Thursday, February 19, 2009

Candidia Glabrata Treatments

happens I am sick of being a man

Since we are ... the poem dedicated to Olga Margarita. A caress for the soul, a great poet.

happens I am sick of being human.
happen to enter tailor shops and movie houses withered, impenetrable
like a felt swan navigating in a water source and ash.
The smell of barbershops makes me mourn aloud.

just want a break from stones or wool,
just want not to see establishments or gardens,
no goods, no spectacles, no elevators.
happens I am sick of my feet and my uñasy my hair and my shadow.

happens I am sick of being human. However
would be delicious to scare a notary with a cut lily,

kill a nun with a blow on the ear.
would be great to walk down the street with a green knife
and screaming until they die of cold I do not want to remain
root in the shadows, vacillating,

shivering with sleep, down,
into the moist guts of the earth,
absorbing and thinking, eating every day.
I do not want so much misery.

not want to go root and a tomb,
alone underground, a warehouse with corpses, half frozen, dying of grief.
So on Monday burns like oil

when he sees me coming with my convict face,
and howls on its way like a wounded wheel, and gives
hot blooded steps into the night. And I pushed
into certain corners,

into some moist houses, into hospitals where the bones fly out the window,
into shoe stores smell of vinegar,
streets hideous as cracks.
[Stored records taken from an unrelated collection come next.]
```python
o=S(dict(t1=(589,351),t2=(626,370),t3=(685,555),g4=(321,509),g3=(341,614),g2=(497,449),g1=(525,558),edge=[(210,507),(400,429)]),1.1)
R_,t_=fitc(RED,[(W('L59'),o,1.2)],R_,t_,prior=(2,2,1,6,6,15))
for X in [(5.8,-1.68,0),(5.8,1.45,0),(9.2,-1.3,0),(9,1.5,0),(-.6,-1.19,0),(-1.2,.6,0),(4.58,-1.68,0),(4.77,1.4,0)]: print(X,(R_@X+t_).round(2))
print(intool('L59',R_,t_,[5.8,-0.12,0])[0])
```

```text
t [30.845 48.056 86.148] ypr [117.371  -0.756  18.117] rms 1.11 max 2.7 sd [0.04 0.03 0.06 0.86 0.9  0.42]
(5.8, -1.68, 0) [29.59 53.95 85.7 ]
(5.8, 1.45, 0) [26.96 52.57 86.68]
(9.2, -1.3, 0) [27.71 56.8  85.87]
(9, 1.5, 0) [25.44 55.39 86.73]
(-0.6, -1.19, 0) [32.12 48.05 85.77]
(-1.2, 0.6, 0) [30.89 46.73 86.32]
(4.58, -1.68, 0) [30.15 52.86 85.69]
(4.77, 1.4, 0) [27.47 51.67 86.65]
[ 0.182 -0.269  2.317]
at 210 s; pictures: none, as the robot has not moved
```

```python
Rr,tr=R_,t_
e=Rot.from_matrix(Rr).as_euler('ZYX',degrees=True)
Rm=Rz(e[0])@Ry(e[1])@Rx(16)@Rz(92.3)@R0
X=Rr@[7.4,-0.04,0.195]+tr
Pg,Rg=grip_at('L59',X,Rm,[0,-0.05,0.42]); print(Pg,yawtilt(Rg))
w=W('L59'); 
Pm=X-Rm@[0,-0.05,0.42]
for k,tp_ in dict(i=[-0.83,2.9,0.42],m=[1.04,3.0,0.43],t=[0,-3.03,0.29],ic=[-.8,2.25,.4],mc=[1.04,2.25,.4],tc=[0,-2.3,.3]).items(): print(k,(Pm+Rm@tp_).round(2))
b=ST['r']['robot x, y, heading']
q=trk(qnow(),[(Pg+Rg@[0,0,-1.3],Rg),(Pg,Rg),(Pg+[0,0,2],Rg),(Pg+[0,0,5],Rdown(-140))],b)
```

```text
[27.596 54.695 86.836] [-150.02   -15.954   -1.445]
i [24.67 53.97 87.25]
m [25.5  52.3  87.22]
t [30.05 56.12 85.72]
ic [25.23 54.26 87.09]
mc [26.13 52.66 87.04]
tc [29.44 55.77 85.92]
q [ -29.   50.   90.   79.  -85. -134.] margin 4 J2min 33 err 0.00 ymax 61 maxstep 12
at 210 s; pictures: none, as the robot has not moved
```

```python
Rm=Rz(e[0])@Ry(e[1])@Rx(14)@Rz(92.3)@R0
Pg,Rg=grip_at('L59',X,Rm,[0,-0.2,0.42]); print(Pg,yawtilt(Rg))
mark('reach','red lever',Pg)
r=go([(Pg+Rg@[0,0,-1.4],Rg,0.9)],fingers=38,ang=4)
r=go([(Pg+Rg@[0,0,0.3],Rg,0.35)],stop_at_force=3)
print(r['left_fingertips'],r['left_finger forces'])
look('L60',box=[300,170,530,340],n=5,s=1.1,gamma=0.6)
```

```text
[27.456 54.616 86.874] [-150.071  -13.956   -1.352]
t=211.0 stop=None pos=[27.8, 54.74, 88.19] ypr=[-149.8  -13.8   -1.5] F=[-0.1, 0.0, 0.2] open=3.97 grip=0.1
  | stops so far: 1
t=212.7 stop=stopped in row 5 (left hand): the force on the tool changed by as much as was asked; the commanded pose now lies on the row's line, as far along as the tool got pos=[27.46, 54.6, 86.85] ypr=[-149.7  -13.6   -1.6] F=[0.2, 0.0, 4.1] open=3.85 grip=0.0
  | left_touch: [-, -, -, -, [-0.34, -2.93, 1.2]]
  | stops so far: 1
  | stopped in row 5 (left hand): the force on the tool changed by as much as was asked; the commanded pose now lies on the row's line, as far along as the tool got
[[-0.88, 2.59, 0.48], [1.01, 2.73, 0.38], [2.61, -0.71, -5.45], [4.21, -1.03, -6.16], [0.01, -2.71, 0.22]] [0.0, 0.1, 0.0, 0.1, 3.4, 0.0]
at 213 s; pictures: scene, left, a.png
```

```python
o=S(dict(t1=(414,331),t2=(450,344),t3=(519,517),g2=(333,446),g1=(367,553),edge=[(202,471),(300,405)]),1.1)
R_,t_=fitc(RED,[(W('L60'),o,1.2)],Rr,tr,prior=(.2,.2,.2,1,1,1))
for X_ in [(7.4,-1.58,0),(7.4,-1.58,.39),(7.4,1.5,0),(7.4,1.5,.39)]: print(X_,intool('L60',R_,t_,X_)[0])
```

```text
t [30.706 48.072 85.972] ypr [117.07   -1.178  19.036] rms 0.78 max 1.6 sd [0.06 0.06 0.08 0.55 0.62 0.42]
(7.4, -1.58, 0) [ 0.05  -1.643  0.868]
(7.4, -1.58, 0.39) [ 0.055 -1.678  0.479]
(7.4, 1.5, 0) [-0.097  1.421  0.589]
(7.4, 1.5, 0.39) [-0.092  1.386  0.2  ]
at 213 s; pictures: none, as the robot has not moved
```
There
sulfur-colored birds

and hideous intestines hanging over the doors of the houses that I hate, there
teeth forgotten in a coffeepot, there
espejosque vergüenzay should have cried horror, there are umbrellas
everywhere
and poisons, and navels.
I stroll along serenely, with eyes, with shoes, with fury, with forgetfulness,
step, through office buildings and orthopedic shops,
and courtyards with washing hanging on a wire:
underwear, towels and shirts from which slow dirty tears.